Early in the pandemic, the federal government tossed a financial lifeline to the struggling orange growers of Minnesota.
The struggling what of where, you may ask yourself. Which is more scrutiny than anyone seems to have given a $17,931 Paycheck Protection Program loan to one "Shaila Big Fresh Oranges" of Mantorville, Minn.
The loan caught the eye and raised the eyebrows of investigative reporters from ProPublica, who have tracked down hundreds of fraudulent PPP loans that funneled millions of dollars to "fake farms in absurd places."
A cattle ranch on the Jersey shore. Potato farmers in Palm Beach, Fla.
A Minnesota orange grove that no one in state government or Mantorville City Hall has ever heard of — even though the loan application claimed the big, fresh oranges have been flourishing for years on Clay Street, in the middle of town, in the middle of southeast Minnesota, about half an hour west of Rochester.

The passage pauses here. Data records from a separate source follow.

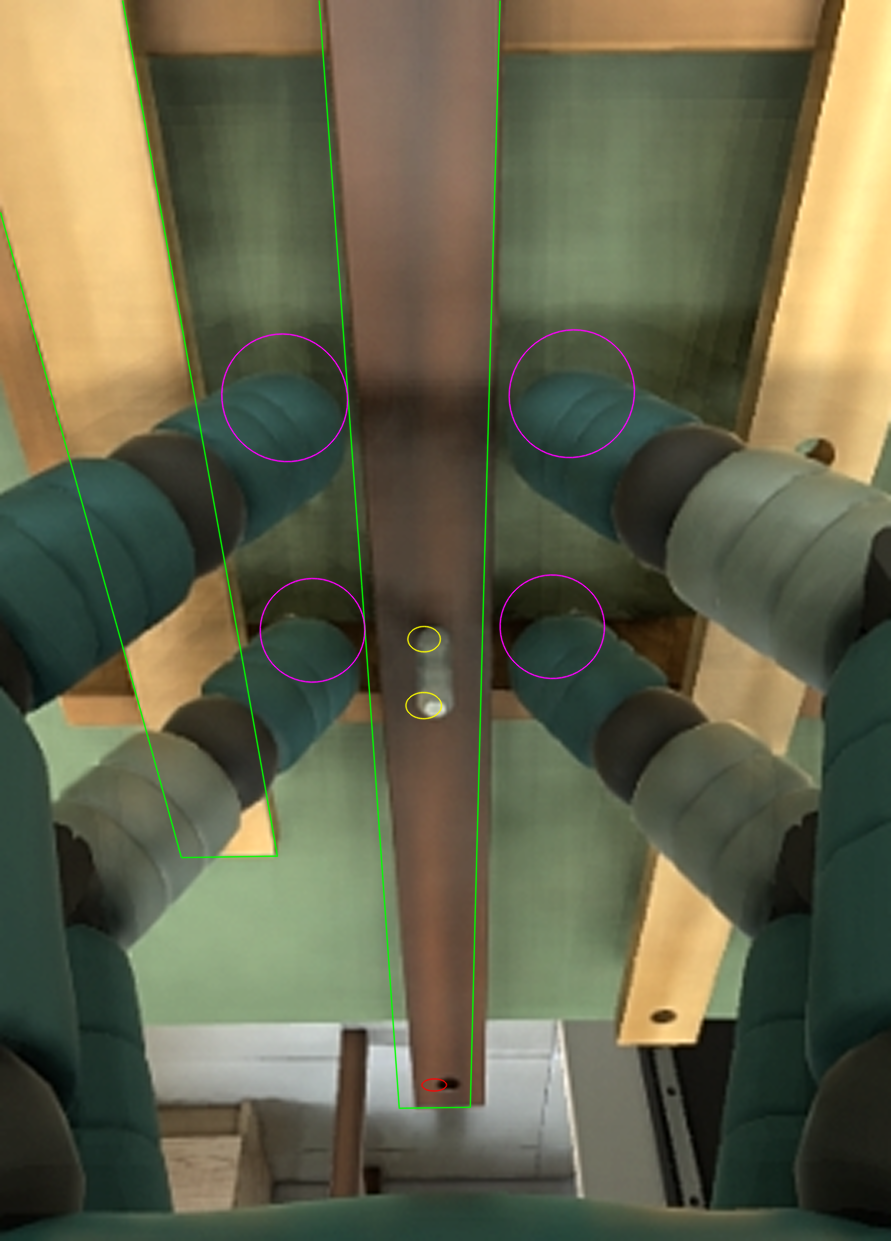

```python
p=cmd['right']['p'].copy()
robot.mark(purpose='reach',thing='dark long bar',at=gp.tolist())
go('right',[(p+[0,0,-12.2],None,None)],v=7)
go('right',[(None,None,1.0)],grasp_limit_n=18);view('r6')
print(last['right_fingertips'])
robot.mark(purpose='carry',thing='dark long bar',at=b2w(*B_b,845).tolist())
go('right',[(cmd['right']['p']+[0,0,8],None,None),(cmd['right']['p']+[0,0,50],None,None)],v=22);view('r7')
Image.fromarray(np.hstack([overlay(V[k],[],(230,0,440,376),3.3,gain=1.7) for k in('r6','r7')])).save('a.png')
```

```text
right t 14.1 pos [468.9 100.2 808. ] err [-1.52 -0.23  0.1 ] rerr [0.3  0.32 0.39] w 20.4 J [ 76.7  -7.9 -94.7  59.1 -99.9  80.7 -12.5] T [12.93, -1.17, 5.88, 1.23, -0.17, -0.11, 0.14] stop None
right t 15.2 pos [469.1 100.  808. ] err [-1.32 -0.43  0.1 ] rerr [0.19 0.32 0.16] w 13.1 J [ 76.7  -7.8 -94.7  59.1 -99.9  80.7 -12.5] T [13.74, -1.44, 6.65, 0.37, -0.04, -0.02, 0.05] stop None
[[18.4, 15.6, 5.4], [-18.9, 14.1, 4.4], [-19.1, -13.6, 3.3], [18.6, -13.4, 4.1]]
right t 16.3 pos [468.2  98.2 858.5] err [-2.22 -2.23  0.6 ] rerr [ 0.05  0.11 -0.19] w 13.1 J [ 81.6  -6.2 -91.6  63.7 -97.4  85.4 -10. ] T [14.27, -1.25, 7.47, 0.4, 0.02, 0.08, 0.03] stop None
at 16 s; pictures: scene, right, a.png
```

On Google Street View, the address in question looks like a very nice Colonial on a residential street with exactly as many citrus trees as you'd expect to find growing in plant hardiness zone 4b.
A common thread of criminal laziness runs through the hundreds of fake farms ProPublica found.
There was no effort to match crops to their appropriate states or to come up with credible farm names.